En Roumanie, découverte de nouveaux restes humains dans une affaire de meurtres d’adolescentes

Les procureurs roumains ont annoncé lundi avoir découvert des restes humains qui pourraient appartenir à une deuxième fillette enlevée et tuée par un suspect arrêté il y a dix jours.

Les procureurs roumains ont annoncé lundi avoir découvert des restes humains qui pourraient appartenir à une deuxième fillette enlevée et tuée par un suspect arrêté il y a dix jours, une affaire qui a profondément choqué le pays.

“Un sac contenant des restes humains et des cendres a été retrouvé à un endroit indiqué par le suspect”, dans une forêt près de Caracal (sud), a déclaré la porte-parole du parquet chargé de la criminalité organisée (DIICOT), Mihaela Porime.

Le suspect, Gheorghe Dinca, un mécanicien de Caracal âgé de 65 ans, “a affirmé qu’il s’agissait du corps de Luiza”, a ajouté Mme Porime, précisant qu’il fallait attendre les résultats des tests ADN afin de pouvoir confirmer l’identité de la victime.

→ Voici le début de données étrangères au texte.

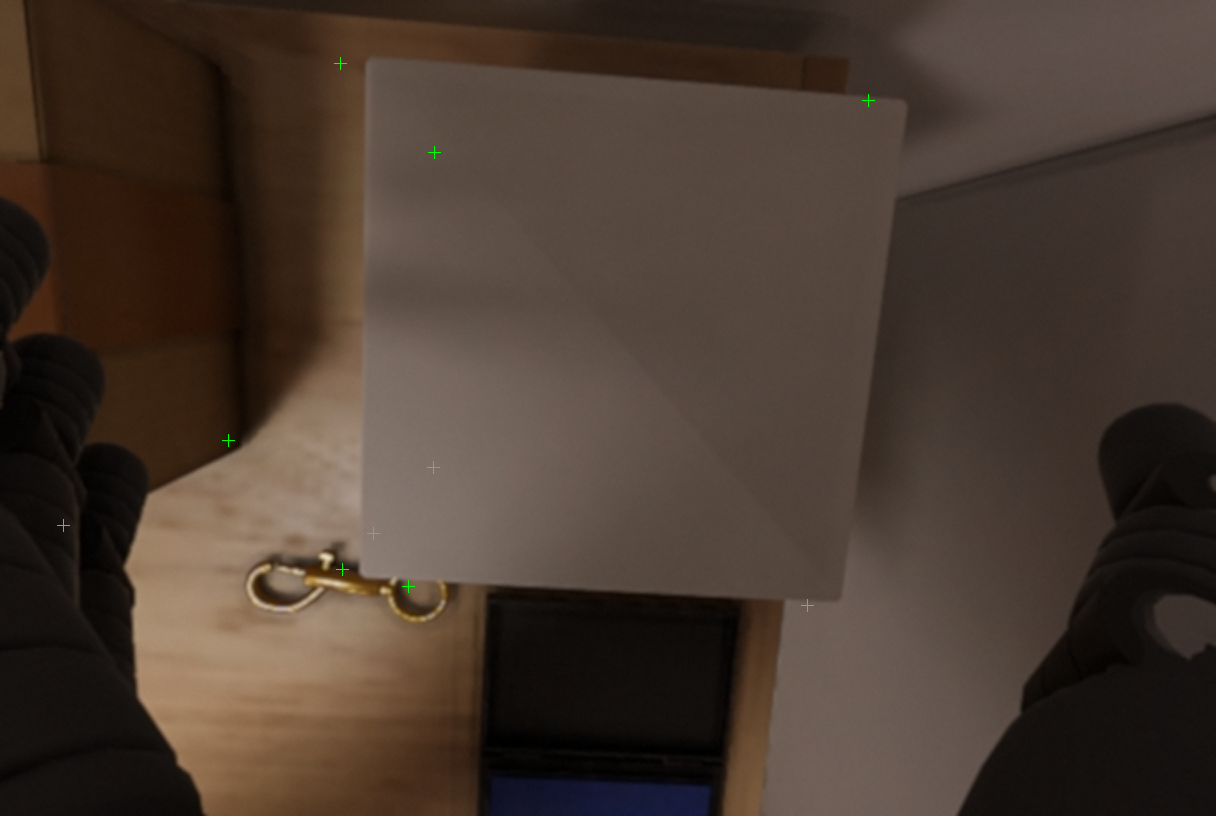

Dinca avait reconnu avoir enlevé et tué deux adolescentes, Alexandra, 15 ans, et Luiza, 19 ans, mais avait jusqu’ici refusé d’indiquer comment il s’était débarrassé du corps de cette dernière, portée disparue depuis avril.

Emotion dans le pays

Samedi, le DIICOT avait confirmé le décès d’Alexandra sur la base de tests ADN, précisant que le profil génétique de dents calcinées retrouvées dans un fût en tôle derrière la maison du suspect correspondait à celui des parents de la jeune fille.

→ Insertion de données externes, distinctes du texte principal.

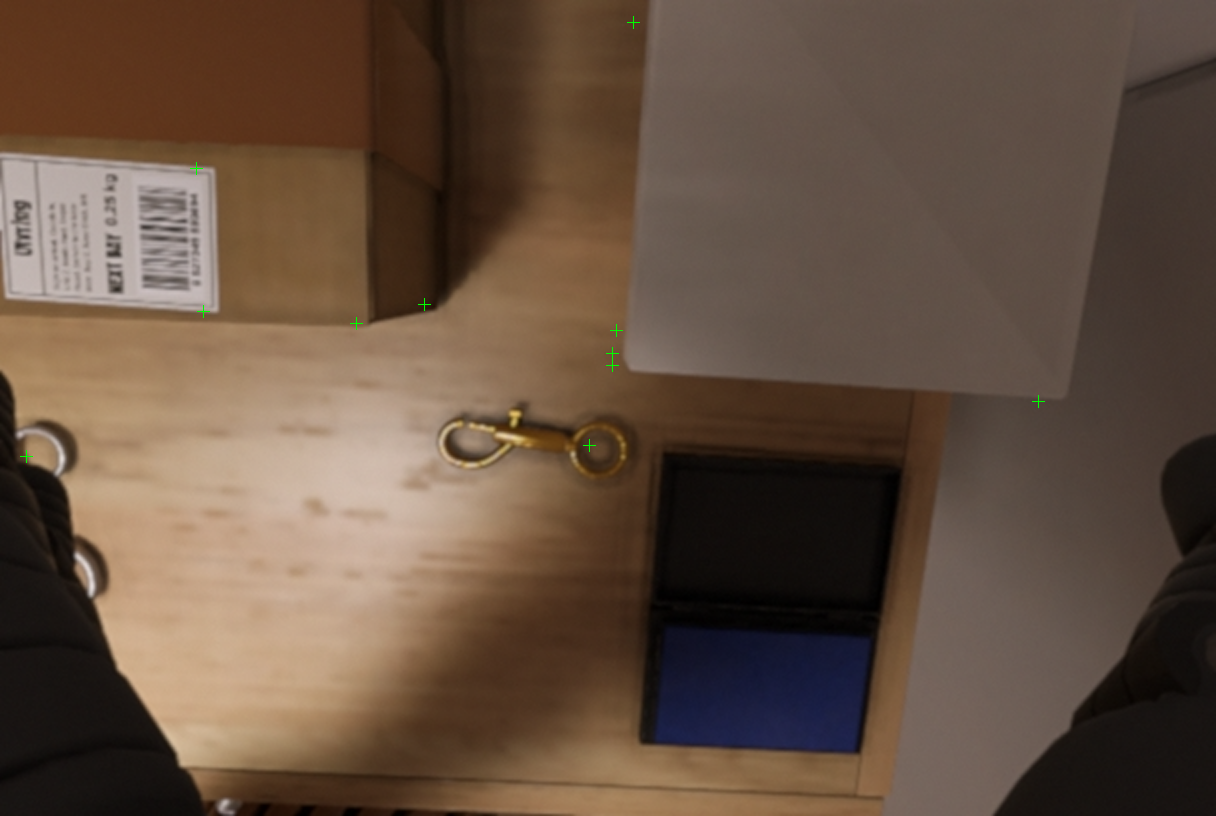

Des milliers de personnes sont descendues dans les rues pour dénoncer “l’incompétence” de la police, qui n’avait ouvert que très tard une enquête sur la disparition des deux adolescentes.

Le 25 juillet, Alexandra avait utilisé un téléphone retrouvé dans la maison de son agresseur pour appeler trois fois le numéro d’urgence 112, indiquant avoir été enlevée par un homme la veille et violée et donnant des indices sur le lieu où elle était séquestrée.

Mais les policiers ont mis 19 heures pour retrouver la maison du suspect et y pénétrer, après une série de bourdes qui a coûté son poste au chef de la police, Ioan Buda.

Le ministre de l’Intérieur Nicolae Moga a pour sa part démissionné, tandis que plusieurs policiers et procureurs font l’objet de procédures disciplinaires pour des failles dans leur enquête.